Не менее существенное влияние на меня оказал Сергей Попов. Его критика социотехнического подхода, как мы его в ММК понимали (именно в чисто инженерном залоге) и социальных наук, идеи общественной инженерии, противопоставление социальных знаний схемам, а познания – конструированию, заставили меня продвинуться сразу в нескольких направлениях. Я более четко сформулировал свой идеал социального действия. Это необходимость выслушивать реальность (т.е. не только исследовать реальность, но и вживаться в нее, осознавать ее напряженности и вызовы); действовать с учетом природы этой реальности, понимая одновременно, что аспектом социальной реальности является наша деятельность, усилия, направленные на изменения; контролировать и протекание самого действия, и объективные последствия наших усилий; наконец, постоянно обращать социальное действие на самого себя, настраивая себя на реальность и социальное действие, приводя себя в соответствии со своими намерениями и возможностями.

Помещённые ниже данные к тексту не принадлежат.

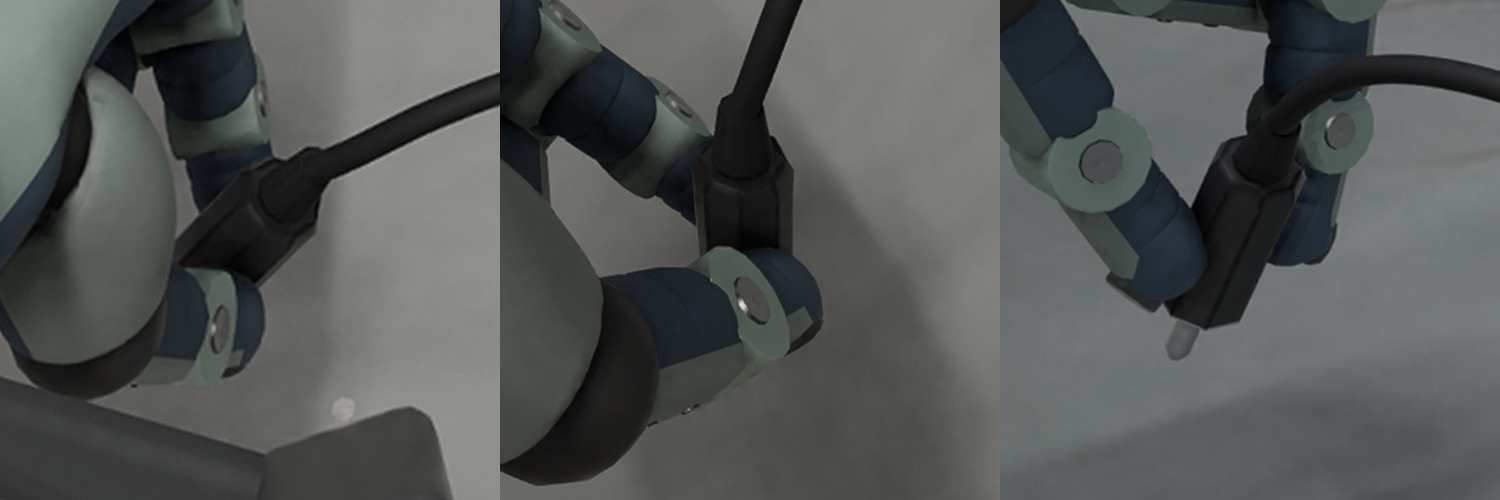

Именно под влиянием Попова я начал исследование схем и понял, что включение их в семиотику в качестве необходимых средств организации деятельности и мышления, позволяет решить многие проблемы, казавшиеся неразрешимыми. Прежде всего – проблему конституирования (обнаружения) новой реальности и новых миров. В этом плане разработка учения о схемах позволяет связать методологию с современной философией, всегда в той или иной степени завязанной на онтологическую проблематику, на принципы видения и понимания реальности. Наконец, Попов сделал для меня очевидным важность методологического освоения социальной проблематики: я понял, что сегодня именно продвижение в этой области позволит сделать методологию современной интеллектуальной дисциплиной.
Кажется, начиная с середины 70-х гг., Г.П. Щедровицкий стал говорить о методологической школе, имея в виду семинары 60-х годов и те способы работы и представления, которые он старался удерживать и развивать.
И когда я пишу, что в начале 70-х вышел из ММК, то подразумеваю не методологическую школу, а тот тип организации методологической работы и жизни, которые были неотъемлемы от личности ГП – в том смысле, когда он говорил: «Школа – это я» и отчасти был прав.
Если же иметь в виду характер мышления и мироощущение, противопоставленные другим формам мышления и мироощущению, которые сложились в культуре (например, чисто научным или традиционно философским), и воспроизводимые в моей работе (и в работе других методологов), то в этом смысле я никогда не выходил из методологической школы. Сегодня это становится очевидным: методология существует как в форме разных семинаров и направлений методологической работы, включая вполне социализированных, так и в творчестве отдельных методологов, но всегда в оппозиции к другим традиционным формам мышления и мироощущения. И организационно методология поддерживается не только лидерами методологического движения, но и методологическими «площадками» социализированной работы (например, обслуживающими власть или какие-то институты), и методологическими семинарами, а также альманахом «Кентавр», почти двумя десятками методологических сайтов и различными публикациями в научных и философских журналах и книгах.